Я сама уже пол-жизни не хожу к врачам, и решила, что раз мне не удается ее достать, значит, она сама справится со своей бедой. Если моя теория верна,- что собаки приобретают характер хозяйки.
Но пытаясь выманить Жучку, чтобы она попила хотя бы воды, я плакала, потому что никакого ответного отзыва не было. И я не могла избавиться от тоскливых мыслей и на работе, и каждый раз возвращалась домой безо всякого настроения.
Где-то дней через пять я так же без настроения открываю входную дверь и вхожу, не глядя по сторонам. Но чувствую, что что-то не так. О, Боже! Жучка! Прислонившись от слабости к стене, она смотрит на меня и ... улыбается, довольная произведенным эффектом!
От радости я и плакала, и смеялась, и готова была обнять не только Жучку, но и весь Божий свет.

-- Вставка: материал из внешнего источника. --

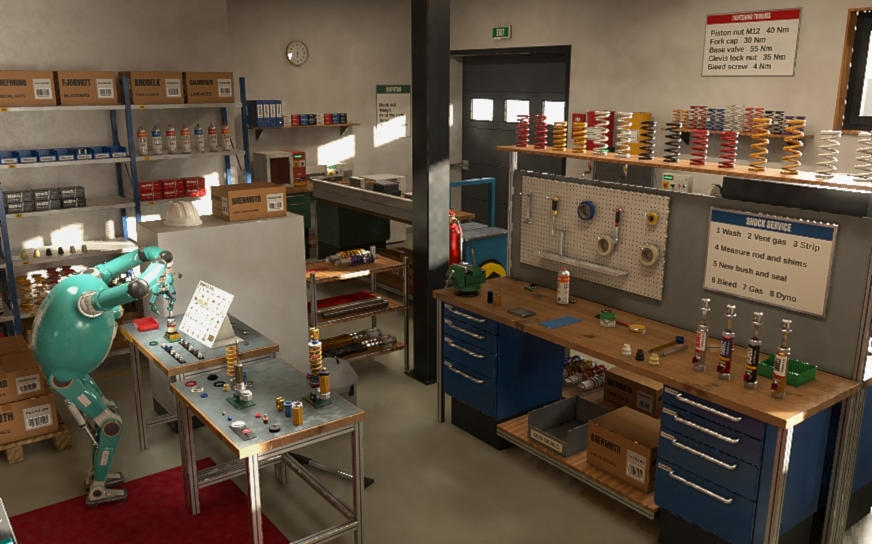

С того дня Жучка пошла на поправку, но машин, даже одного гула их, стала бояться, чему я только радовалась. С ее-то непоседливостью, долго ли до новой беды?
Но беда всё равно пришла. Однажды вечером Жучка жалобно посмотрела на меня, тяжело вздохнула и ... умерла:сердце не выдержало всех перенесенных потрясений.
Я приходила в опустевшую квартиру, и глаза сами наполнялись слезами. Я всё не могла примириться с тем, что Жучка не выбежит мне навстречу, не бросится ко мне с радостным визгом...
С тех пор я действительно больше не завожу собаку. Была ли бы у Жучки другая судьба, дай я ей другое имя? Не знаю. Но Жучка была, и я помню ее до сих пор.